Salvador
O pai de uma criança com Transtorno do Espectro Autista (TEA) denunciou a clínica Promédica, em Salvador, por supostos maus-tratos e violência psicológica durante sessões de terapia.
Em entrevista ao BNews, o advogado da família, George Oliveira, afirmou que os problemas começaram ainda em 2025, quando a criança sofreu uma queda dentro de uma das salas da clínica e não teria recebido assistência adequada. Na ocasião, o paciente bateu a cabeça e se feriu.
Diante do caso, foi ajuizada uma ação por danos morais no valor de R$ 6 mil. Segundo a defesa, a Justiça reconheceu a má prestação de serviço por parte da unidade.
No entanto, após retomar o acompanhamento terapêutico, os pais perceberam mudanças no comportamento da criança e decidiram investigar o que estaria acontecendo durante as sessões. Para isso, colocaram um gravador na mochila do paciente.
De acordo com o advogado, foi a partir das gravações que a família identificou os episódios. "Uma das profissionais deixou a criança consumir bebida alcoólica dentro da sala de terapia, e não comunicou a família ou o plano. Os pais só souberam da situação a partir das gravações escondidas", disse.
O pai da criança, André Luiz, relatou que o menor tem seletividade alimentar severa e que, após as situações na clínica, se tornou ainda mais difícil conseguir alimentá-lo.
"Se ele não fala e não consegue expressar as emoções dele, ele não tem culpa. Infelizmente, a sociedade não olha e não respeita. Estamos sofrendo", disse.
Em nota, a Promédica negou as acusações. Leia na íntegra:
"Com relação às informações divulgadas pelo portal BNews, a Promédica esclarece que tomou conhecimento formal das alegações por meio de processo judicial que tramita sob segredo de justiça, razão pela qual, em respeito às determinações legais e à preservação das partes envolvidas, deixa de comentar publicamente aspectos específicos do caso.

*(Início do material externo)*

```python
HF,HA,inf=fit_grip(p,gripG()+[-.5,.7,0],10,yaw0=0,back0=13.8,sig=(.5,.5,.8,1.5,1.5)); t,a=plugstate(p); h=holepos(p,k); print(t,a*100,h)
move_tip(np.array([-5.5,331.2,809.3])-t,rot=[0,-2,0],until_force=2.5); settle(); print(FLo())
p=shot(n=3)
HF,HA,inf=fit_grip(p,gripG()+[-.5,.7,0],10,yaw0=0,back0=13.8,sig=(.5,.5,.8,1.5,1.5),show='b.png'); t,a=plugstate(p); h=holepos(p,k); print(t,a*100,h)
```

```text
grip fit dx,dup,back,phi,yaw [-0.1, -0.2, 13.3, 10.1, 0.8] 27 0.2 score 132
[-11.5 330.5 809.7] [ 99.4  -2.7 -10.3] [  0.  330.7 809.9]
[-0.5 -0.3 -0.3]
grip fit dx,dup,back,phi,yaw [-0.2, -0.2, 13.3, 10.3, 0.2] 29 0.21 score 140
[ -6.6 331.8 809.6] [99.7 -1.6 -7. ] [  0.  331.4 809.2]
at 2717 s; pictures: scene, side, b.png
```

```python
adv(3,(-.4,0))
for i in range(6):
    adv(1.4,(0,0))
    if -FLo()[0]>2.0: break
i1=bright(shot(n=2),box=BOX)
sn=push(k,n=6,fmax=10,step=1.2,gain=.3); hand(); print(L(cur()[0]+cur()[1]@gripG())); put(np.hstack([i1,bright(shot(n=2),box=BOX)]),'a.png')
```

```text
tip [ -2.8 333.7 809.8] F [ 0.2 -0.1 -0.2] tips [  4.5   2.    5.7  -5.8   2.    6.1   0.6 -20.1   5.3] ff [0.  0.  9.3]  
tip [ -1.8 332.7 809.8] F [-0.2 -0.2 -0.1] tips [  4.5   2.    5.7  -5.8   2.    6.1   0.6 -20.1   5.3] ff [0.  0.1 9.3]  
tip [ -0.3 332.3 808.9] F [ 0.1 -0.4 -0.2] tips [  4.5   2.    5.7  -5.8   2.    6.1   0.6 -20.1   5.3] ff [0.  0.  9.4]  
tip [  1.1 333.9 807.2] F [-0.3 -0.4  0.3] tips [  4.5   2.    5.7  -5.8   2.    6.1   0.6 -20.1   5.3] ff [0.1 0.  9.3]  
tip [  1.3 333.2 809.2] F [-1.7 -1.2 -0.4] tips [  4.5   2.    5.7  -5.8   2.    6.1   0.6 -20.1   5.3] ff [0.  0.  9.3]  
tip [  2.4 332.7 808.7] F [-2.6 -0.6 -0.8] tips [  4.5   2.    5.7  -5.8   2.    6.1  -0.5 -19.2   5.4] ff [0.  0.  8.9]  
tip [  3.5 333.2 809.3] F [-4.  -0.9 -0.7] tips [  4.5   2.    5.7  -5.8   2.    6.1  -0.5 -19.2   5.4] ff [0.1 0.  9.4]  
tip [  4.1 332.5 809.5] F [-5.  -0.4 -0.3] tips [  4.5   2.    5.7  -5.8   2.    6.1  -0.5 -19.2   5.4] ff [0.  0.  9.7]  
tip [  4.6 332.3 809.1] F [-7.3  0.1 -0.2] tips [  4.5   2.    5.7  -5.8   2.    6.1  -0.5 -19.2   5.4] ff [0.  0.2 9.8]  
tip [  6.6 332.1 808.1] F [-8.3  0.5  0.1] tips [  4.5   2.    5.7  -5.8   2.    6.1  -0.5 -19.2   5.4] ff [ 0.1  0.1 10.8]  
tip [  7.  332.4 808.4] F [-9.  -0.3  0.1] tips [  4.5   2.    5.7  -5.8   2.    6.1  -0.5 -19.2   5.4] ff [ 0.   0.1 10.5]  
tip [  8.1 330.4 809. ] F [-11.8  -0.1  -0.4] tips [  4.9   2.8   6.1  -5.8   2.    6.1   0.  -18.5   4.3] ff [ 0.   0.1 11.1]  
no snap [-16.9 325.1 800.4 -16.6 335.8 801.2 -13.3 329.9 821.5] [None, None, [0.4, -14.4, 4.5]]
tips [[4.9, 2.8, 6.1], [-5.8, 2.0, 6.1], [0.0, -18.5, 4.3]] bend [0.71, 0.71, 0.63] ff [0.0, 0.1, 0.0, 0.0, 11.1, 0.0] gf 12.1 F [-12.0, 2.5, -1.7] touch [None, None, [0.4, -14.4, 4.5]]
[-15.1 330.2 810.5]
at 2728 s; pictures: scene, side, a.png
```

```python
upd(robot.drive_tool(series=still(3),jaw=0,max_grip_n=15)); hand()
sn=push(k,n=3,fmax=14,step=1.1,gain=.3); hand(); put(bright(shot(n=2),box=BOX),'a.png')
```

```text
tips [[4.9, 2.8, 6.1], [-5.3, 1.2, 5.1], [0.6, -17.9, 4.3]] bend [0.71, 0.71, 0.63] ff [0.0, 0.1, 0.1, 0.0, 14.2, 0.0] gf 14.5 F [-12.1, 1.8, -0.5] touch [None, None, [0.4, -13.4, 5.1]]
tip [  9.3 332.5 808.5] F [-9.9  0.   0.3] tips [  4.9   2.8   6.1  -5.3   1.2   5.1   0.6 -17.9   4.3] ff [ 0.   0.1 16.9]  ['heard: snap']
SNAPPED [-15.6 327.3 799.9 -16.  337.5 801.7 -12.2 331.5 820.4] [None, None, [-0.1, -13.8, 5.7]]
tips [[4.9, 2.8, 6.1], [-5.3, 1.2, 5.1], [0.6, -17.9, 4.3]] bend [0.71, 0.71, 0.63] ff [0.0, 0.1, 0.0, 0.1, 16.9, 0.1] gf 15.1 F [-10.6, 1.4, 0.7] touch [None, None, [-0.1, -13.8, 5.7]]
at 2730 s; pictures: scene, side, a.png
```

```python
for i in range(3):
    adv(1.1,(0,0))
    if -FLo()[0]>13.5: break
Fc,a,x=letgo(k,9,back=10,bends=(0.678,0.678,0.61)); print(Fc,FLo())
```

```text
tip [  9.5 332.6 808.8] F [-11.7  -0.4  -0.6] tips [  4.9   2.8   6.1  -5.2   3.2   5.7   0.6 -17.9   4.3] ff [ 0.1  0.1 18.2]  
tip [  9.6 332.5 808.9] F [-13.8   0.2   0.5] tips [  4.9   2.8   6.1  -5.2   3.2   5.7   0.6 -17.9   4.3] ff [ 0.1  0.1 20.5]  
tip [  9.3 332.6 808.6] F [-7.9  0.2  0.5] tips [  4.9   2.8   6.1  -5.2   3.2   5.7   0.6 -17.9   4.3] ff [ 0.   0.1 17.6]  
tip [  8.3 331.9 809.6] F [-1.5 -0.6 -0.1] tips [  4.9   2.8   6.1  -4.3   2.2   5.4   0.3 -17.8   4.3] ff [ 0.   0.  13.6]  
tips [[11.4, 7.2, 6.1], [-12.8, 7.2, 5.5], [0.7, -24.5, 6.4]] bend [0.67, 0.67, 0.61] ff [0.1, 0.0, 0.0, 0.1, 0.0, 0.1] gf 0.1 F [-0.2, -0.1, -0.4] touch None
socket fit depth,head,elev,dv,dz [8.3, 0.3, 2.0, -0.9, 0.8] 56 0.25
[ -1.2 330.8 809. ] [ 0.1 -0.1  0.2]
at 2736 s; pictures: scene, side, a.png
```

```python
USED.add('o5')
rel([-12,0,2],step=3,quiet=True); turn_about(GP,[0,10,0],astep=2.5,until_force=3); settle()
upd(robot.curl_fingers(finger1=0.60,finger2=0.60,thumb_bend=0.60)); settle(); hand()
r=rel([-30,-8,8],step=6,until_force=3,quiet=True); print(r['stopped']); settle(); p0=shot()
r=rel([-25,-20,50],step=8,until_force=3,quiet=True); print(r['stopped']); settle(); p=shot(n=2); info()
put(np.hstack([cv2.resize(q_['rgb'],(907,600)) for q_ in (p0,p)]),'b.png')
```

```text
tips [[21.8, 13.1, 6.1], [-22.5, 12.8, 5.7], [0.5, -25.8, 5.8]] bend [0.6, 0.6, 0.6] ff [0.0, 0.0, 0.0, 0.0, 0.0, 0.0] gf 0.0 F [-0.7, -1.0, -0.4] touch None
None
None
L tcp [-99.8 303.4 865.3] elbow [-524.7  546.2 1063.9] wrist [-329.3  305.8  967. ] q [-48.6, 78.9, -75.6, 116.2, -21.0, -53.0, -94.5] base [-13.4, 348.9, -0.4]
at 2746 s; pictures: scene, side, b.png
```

Desde que tomou conhecimento das alegações, no final do mês de abril, com ciência exclusivamente pelo âmbito judicial, tem adotado as medidas internas cabíveis para apuração rigorosa e criteriosa dos acontecimentos. Qualquer infração, de qualquer natureza, por parte dos profissionais, será tratada com o máximo rigor.
Ressalta-se, contudo, que a Promédica não reconhece como verdadeiras as narrativas e interpretações divulgadas, pois, não refletem, com precisão, a realidade dos atendimentos prestados, havendo indícios de distorções relevantes, que estão sendo devidamente analisadas e serão tratadas e comprovadas nos autos do processo.
A Promédica reafirma que a sua prioridade absoluta é, e sempre será, o bem-estar, a segurança, a qualidade técnica dos serviços prestados e o desenvolvimento integral das crianças atendidas, especialmente aquelas com Transtorno do Espectro Autista (TEA), garantindo assistência pautada em critérios técnicos, éticos e humanizados".